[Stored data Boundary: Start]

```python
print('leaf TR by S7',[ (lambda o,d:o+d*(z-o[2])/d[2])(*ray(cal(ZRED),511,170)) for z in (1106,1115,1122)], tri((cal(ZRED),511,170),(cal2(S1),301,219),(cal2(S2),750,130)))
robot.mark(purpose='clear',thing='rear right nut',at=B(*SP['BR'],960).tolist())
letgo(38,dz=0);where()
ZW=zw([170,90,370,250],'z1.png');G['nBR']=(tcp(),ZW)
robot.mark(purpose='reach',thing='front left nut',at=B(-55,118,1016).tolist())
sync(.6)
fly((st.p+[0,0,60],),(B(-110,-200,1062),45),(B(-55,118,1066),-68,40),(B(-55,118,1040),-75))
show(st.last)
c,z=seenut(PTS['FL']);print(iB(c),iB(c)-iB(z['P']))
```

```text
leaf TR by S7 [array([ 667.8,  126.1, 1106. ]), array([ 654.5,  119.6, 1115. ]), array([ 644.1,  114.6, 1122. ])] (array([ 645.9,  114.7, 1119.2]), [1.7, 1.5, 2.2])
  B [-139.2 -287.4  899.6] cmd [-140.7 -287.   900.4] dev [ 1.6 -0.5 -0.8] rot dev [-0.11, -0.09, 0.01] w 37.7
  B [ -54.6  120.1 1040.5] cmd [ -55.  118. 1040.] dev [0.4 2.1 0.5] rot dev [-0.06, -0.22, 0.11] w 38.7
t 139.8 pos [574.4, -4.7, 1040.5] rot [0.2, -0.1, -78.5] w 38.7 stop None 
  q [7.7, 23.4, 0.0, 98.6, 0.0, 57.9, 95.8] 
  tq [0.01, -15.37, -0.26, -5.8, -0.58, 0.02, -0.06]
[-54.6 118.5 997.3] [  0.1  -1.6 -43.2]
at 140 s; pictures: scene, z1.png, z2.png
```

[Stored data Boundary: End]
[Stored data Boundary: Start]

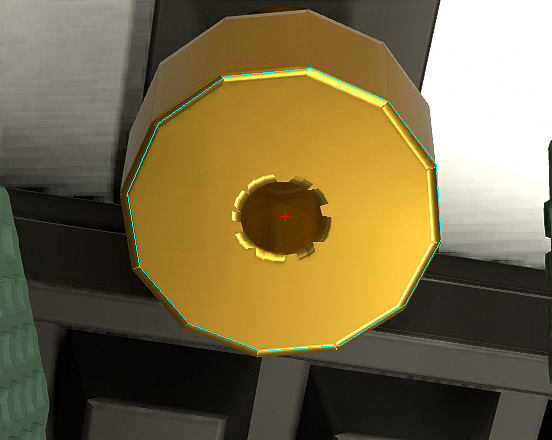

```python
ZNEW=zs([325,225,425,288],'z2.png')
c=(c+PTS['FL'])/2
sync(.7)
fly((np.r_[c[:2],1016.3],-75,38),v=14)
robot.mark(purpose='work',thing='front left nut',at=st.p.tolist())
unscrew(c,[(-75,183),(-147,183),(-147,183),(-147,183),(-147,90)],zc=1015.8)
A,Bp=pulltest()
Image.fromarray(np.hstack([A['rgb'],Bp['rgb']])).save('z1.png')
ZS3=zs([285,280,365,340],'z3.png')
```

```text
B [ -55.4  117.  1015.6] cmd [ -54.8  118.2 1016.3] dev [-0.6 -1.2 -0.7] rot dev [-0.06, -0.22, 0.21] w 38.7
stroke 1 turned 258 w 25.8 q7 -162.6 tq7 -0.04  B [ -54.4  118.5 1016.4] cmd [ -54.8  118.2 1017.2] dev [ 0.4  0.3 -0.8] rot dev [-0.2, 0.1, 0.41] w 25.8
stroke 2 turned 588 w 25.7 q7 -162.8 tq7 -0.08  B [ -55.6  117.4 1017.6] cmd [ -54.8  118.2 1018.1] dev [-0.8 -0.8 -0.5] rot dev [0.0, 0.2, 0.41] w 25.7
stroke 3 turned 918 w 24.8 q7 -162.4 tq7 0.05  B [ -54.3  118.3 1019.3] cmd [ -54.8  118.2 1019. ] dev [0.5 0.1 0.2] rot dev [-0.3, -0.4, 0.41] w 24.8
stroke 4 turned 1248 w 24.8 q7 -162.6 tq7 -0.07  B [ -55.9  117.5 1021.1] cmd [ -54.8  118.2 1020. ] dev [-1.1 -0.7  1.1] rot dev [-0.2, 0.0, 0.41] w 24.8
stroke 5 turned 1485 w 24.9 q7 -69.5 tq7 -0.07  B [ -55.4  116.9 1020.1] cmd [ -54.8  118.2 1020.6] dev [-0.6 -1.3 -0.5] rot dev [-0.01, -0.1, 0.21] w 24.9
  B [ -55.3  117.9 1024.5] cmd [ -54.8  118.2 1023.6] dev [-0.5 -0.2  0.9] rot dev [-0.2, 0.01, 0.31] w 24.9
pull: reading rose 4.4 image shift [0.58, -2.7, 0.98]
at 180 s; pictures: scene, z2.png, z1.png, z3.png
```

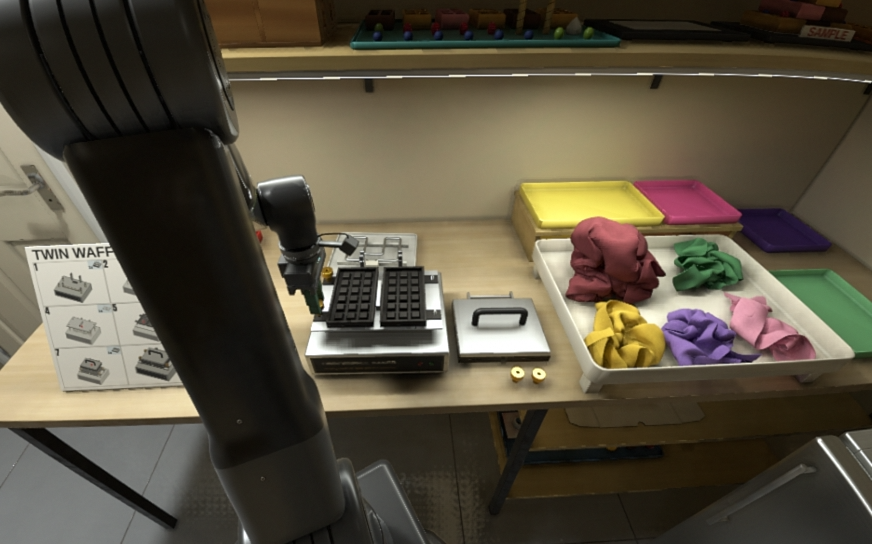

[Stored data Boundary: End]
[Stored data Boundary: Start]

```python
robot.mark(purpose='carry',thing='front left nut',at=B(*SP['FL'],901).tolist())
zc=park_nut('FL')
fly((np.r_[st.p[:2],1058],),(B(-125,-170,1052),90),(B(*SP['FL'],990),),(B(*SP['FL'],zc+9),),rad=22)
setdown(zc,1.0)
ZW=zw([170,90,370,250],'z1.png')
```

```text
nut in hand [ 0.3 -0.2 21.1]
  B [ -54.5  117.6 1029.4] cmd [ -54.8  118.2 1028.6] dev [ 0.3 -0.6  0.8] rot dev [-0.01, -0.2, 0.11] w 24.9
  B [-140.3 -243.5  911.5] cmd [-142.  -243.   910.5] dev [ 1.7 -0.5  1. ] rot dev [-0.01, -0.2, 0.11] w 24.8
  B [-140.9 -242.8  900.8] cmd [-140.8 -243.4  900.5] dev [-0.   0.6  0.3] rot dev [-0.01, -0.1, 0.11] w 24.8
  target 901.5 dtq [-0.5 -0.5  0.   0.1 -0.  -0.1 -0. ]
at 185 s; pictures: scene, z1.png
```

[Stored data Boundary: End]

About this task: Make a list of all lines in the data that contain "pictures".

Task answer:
at 140 s; pictures: scene, z1.png, z2.png
at 180 s; pictures: scene, z2.png, z1.png, z3.png
at 185 s; pictures: scene, z1.png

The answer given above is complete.